The fire continued to flare, and occasionally it popped, but no more embers left the chimney. The snow came down gently and settled on the frame of the window until the little panes became round from the clinging white flakes. The wind was rising slightly, and now and then a puff came down the chimney and caused the fire to leap and twist upward.
The slumbers of the mystery hunters were rudely broken into by a sudden medley of shots and yells. The boys woke up with a start, and as they did so two more shots rang out. Then stillness succeeded.
“What was that?” Barry asked, as they sat up in the bags and looked around in the semigloom. The fire had sunk down, and a glance at an old alarm clock that Kent had brought with him, and which stood on the stone chimneypiece, showed that it was a quarter of two.
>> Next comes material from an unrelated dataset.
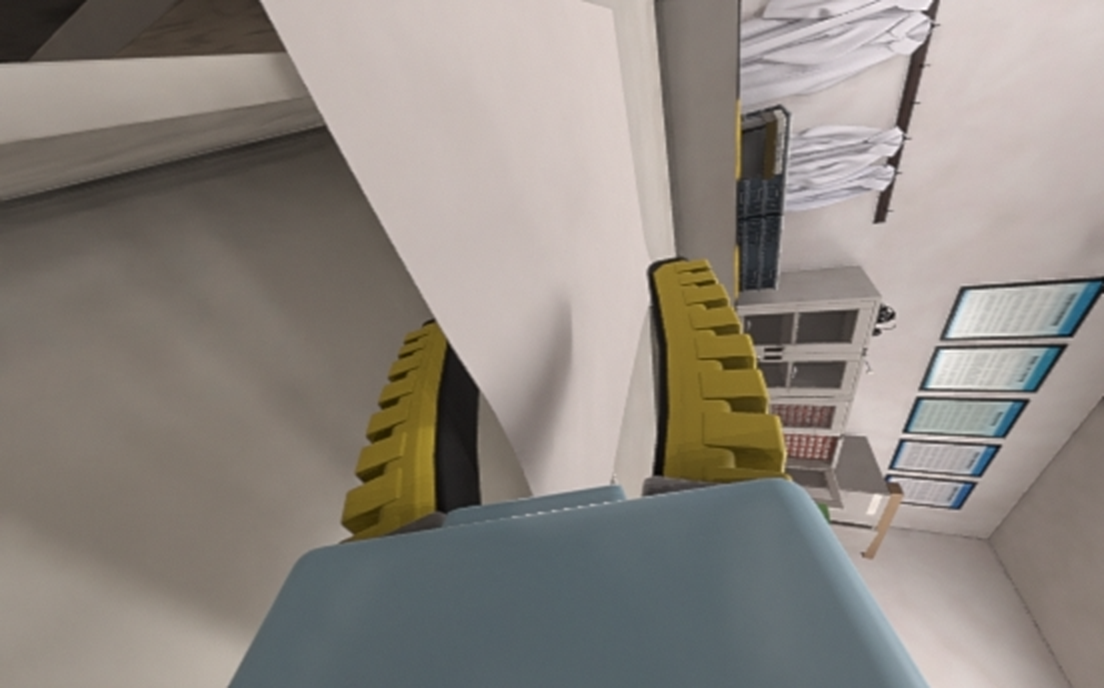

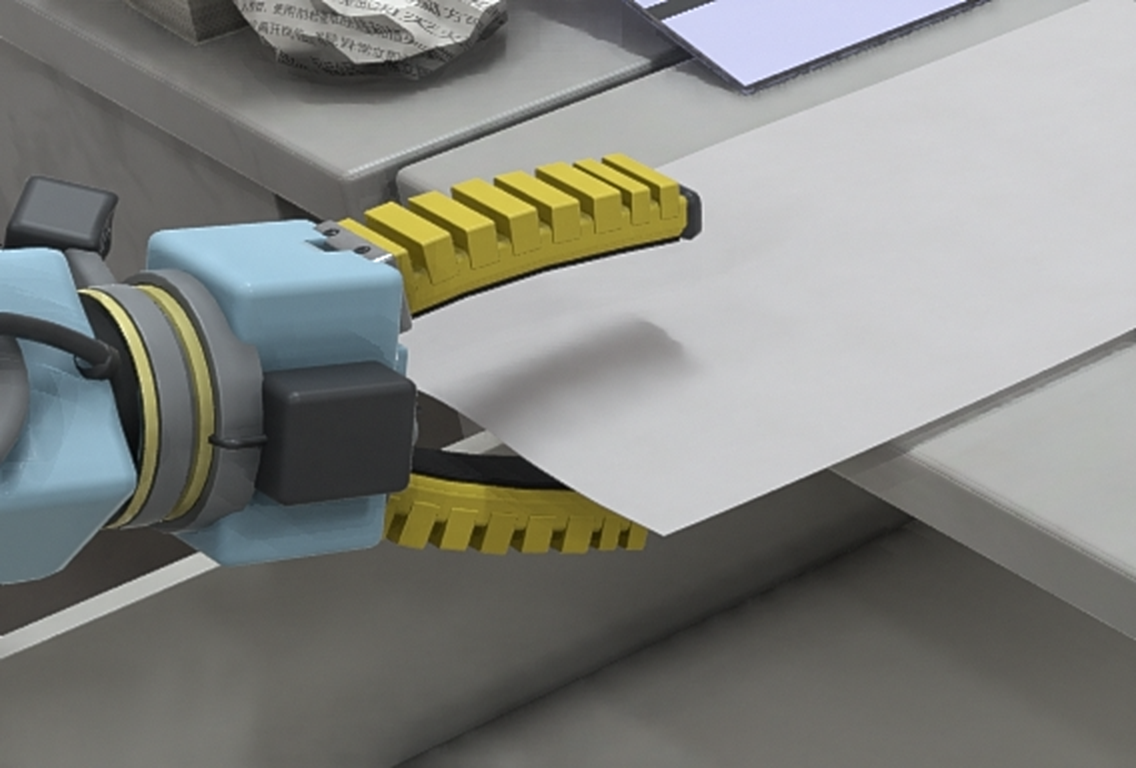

“Shots,” was Kent’s answer, as he kicked his way out of the bag. “Several of them, and close to here, too.”
“I heard some yells,” put in Tim.
All four of them were now up and hastening into their clothes. Mac swiftly tossed some wood on the fire, and in the increasing light they hurriedly dressed. Barry peered out of the window as he pulled his sweater down.
“I don’t see anybody,” he said. “It is still snowing.”
Kent took his rifle from a nail upon which he had hung it, and handed Barry his. “I guess we had better take these with us,” he said. “No knowing who is out there, shooting around.”
“From the yells we heard, it sounds as though somebody was winged,” Mac said, as he took the shotgun that the twins shared between them. Tim placed his ax in his belt, and they were ready to go out into the night and investigate.
Barry opened the door, and they stepped out. It was still snowing, but the flakes were finer now, and there was a brisk wind that moaned through the tops of the trees and whipped the snow into whirling shapes and formations. The boys left the cabin cautiously, but no one challenged their coming, and they stood in the snow outside the door, their hands in pockets, feeling the change from the warm inside to the cold outdoors. Much snow had fallen since they had gone to bed.